February 2021 employment law letter
Authors: 
Rebecca Seguin-Skrabucha, Bodman PLC

The U.S. 6th Circuit Court of Appeals (whose rulings apply to all Michigan employers) recently clarified how the Fair Labor Standards Act (FLSA) exemption for educational programs should be applied when some duties don’t fall within the educational purpose.

Facts

Cosmetology students at the Douglas J Institute were afforded “a true salon setting” in which to undergo their training, including the opportunity to provide supervised cosmetology services individually and in groups. They also were expected, however, to perform cleaning and janitorial activities, such as doing laundry, restocking shelves, and washing dishes.

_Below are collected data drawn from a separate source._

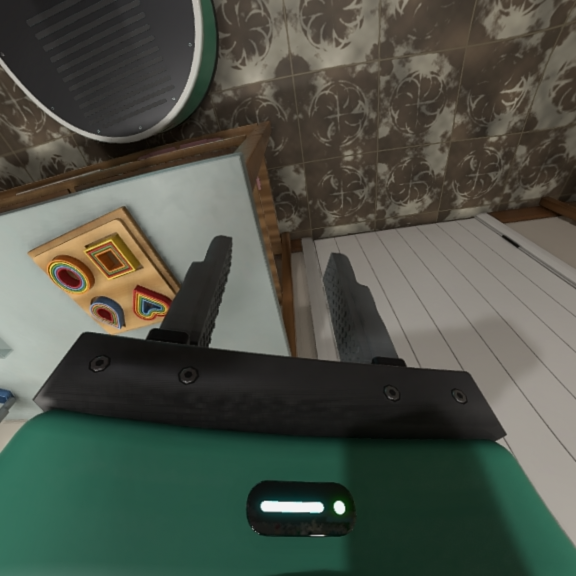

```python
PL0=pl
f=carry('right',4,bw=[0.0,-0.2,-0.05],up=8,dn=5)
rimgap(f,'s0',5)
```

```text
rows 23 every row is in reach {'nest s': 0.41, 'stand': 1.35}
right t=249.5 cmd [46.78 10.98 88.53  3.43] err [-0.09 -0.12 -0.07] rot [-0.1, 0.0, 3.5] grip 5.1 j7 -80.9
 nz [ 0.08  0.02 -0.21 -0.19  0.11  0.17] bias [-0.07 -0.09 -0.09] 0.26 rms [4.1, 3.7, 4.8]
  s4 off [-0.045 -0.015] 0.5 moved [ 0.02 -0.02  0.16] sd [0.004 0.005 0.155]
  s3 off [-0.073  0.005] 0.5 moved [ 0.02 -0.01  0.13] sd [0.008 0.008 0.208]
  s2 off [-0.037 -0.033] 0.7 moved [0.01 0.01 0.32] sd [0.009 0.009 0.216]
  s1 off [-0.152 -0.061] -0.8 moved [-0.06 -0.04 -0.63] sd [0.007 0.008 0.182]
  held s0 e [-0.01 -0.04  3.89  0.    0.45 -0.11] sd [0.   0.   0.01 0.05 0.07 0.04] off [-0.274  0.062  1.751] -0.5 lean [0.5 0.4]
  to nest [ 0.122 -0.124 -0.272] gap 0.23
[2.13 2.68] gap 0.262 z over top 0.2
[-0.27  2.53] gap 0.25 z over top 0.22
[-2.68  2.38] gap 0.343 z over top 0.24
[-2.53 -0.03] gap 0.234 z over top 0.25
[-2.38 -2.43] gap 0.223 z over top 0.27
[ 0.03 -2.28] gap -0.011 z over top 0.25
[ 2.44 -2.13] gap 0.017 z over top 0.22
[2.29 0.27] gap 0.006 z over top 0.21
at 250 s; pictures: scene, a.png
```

The students, who spent up to four hours a day on the extraneous tasks, argued they should be paid for the time because the work itself was unrelated to their studies and specifically excluded from the Douglas J Institute curriculum and the state training requirements.

Court weighs in

The primary issue before the 6th Circuit was whether the cosmetology students were employees under the FLSA, which would entitle them to payment for the hours worked. The Act defines “employee” as “any individual employed by an employer,” and “employ” as to suffer or permit to work.

Courts use an economic reality test to decipher whether the relationship is one of employment, and there’s no presumption that students, even at vocational schools, are automatically excluded from an employee classification.